All of these should be available at the campus bookstore:

(1) Literary Theory: An Anthology (2004), eds. Julie Rivkin and Michael Ryan

(2) The Columbia Dictionary of Modern Literary and Cultural Criticism(1995)

Basic Course Spiel The main goal of English 303 is to introduce you to a variety of critical approaches and methods that have been used over time to aid people in the study of literature as well as to get you familiar and comfortable enough with these different approaches so that you can, whether in future English classes here at UNCG or in graduate school or in the world at large, draw upon them at will and speak and write about them intelligently. To this end, we will survey certain important forms of literary and cultural theory and consider some techniques for achieving a critical appreciation of literary art. “Critical appreciation” means having smart, sophisticated reasons for liking whatever literature you like, and being able to articulate those reasons for other people, especially in writing. Vital for critical appreciation is the ability to ‘interpret’ a piece of literature, which basically means coming up with a cogent, interesting account of what a piece of lit might mean, what it’s trying to do to/for the reader, what technical choices the author’s made in order to try to achieve the effects she wants, and so on.
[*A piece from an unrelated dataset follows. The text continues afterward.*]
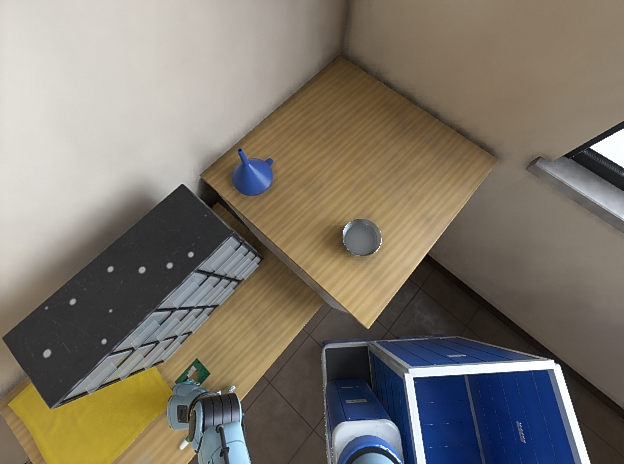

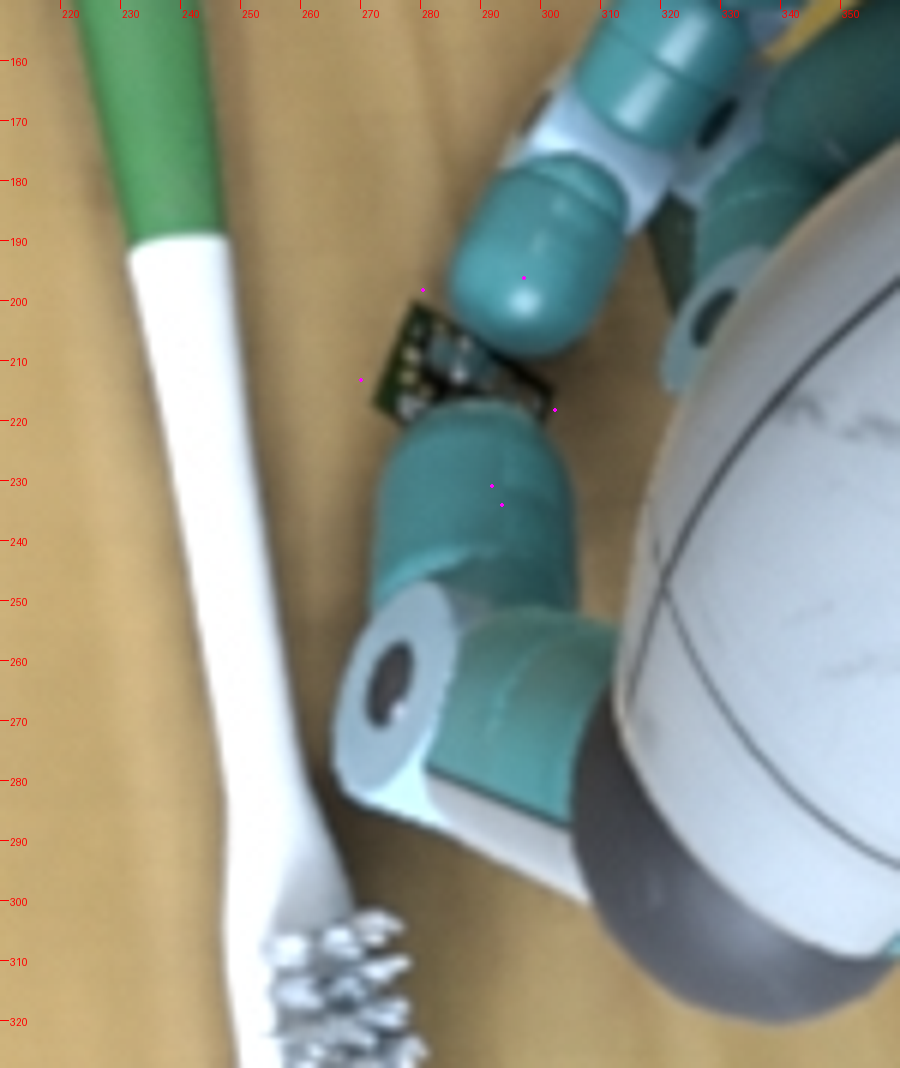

Class Format English 303 is a seminar. This is a discussion-based course; it is not a lecture course. What we learn will be driven primarily by the questions, comments, ideas and energies that you bring to our discussions. In other words, we will learn literary theory by actively engaging it and each other in our regular meetings.

Writing Assignments This course has a Writing Intensive (WI) marker. We will be drafting four (4) formal essays together and each essay will have a class period devoted to its in-class peer review. Your conscientious and comprehensive feedback during these peer-review sessions will count towards a portion of your overall grade. In the fullness of time (i.e. well before the first peer review session), I will distribute a handout explaining what I expect from a successful peer review. The principle goal of these essays will be to demonstrate that you understand and can accurately summarize and parse out one of the lit theory excerpts we will be reading together. As we approach the due date for the first draft of essay 1, I will distribute a handout that explains in more detail what I expect to see in these essays. It’s expected that these essays will represent your very best, most careful and considered work.

Presentations A percentage of your final grade will depend on your ability to lead class discussion (either solo or with a partner, as demanded by the text you’re presenting on). I will distribute a handout that explains in specific detail what I expect from your presentations.

Course Rules and Procedures

(1)Attendance at each class meeting is required. An absence will be excused only if it’s negotiated in advance or if there is a medical emergency. If necessary, you will be permitted one free unexcused absence; each additional unexcused absence will have an impact on your participation grade.

(2) You are required to do every last iota of the reading and writing assigned, exactly in the format requested, and it needs to be totally done by the time class starts. There is no such thing as ‘falling a little behind’ in the course reading; either you’ve done your homework or you haven’t. Chronic lack of preparation (which, let’s face it, is easy to spot) will lower your final letter grade.

(3)Even in a seminar course, it seems a little silly to require participation. Some students who are cripplingly shy, or who can’t always formulate their best thoughts and questions in the rapid back-and-forth of a group discussion, are nevertheless good, serious students. On the other hand, our class can’t really function if there isn’t student participation – it will become me lecturing for 75 minutes, which (trust me) is something we all want to avoid. There is, therefore, a small percentage of the final grade that will concern the quantity and quality of your participation in class discussions. But the truth is that I’m way more concerned about creating an in-class environment in which all students feel totally free to say what they think, ask questions, object, criticize, request clarification, return to a previous subject, respond to someone else’s response, etc. Clinically shy students, or those whose best, most pressing questions and comments occur to them only in private, should do their discussing with me solo, outside class. If my scheduled office hours don’t work for you, please call or email me so that we can make an appointment for a different meeting time.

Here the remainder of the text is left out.